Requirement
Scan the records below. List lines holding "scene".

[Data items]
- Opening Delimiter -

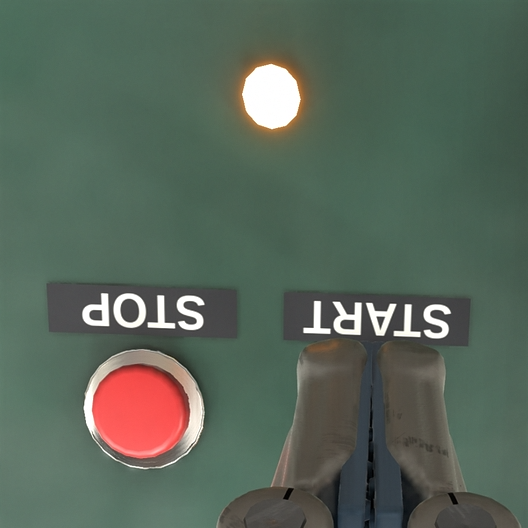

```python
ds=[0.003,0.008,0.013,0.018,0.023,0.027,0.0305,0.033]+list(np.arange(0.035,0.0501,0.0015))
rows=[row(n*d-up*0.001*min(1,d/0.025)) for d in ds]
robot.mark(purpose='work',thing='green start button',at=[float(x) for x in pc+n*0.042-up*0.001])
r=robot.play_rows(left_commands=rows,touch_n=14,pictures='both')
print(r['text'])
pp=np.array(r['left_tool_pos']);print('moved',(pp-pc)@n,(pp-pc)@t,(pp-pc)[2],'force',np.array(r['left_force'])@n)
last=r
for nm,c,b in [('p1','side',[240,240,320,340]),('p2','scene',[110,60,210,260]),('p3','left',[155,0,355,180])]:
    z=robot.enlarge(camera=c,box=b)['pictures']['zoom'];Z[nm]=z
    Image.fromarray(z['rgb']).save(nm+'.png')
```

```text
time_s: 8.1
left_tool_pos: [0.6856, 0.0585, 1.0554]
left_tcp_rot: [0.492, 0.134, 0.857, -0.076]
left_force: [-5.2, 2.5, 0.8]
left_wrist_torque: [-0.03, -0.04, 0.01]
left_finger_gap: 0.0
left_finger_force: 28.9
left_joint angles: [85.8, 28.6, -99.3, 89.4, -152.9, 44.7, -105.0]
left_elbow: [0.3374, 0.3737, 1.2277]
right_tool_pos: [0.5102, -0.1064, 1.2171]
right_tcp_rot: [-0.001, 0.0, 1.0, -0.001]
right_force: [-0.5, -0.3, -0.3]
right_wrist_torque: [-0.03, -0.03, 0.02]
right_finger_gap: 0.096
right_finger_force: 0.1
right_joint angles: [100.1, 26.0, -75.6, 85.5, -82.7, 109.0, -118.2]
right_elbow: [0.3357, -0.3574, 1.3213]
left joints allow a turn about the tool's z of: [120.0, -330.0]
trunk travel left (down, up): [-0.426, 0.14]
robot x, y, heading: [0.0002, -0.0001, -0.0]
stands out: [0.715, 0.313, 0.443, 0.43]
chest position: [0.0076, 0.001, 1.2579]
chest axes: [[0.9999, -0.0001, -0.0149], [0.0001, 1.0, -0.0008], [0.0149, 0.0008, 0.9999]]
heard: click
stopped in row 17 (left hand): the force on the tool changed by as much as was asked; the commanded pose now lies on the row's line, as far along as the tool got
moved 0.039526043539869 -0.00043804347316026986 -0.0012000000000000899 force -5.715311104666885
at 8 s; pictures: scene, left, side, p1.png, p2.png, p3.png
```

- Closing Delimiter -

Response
for nm,c,b in [('p1','side',[240,240,320,340]),('p2','scene',[110,60,210,260]),('p3','left',[155,0,355,180])]:
at 8 s; pictures: scene, left, side, p1.png, p2.png, p3.png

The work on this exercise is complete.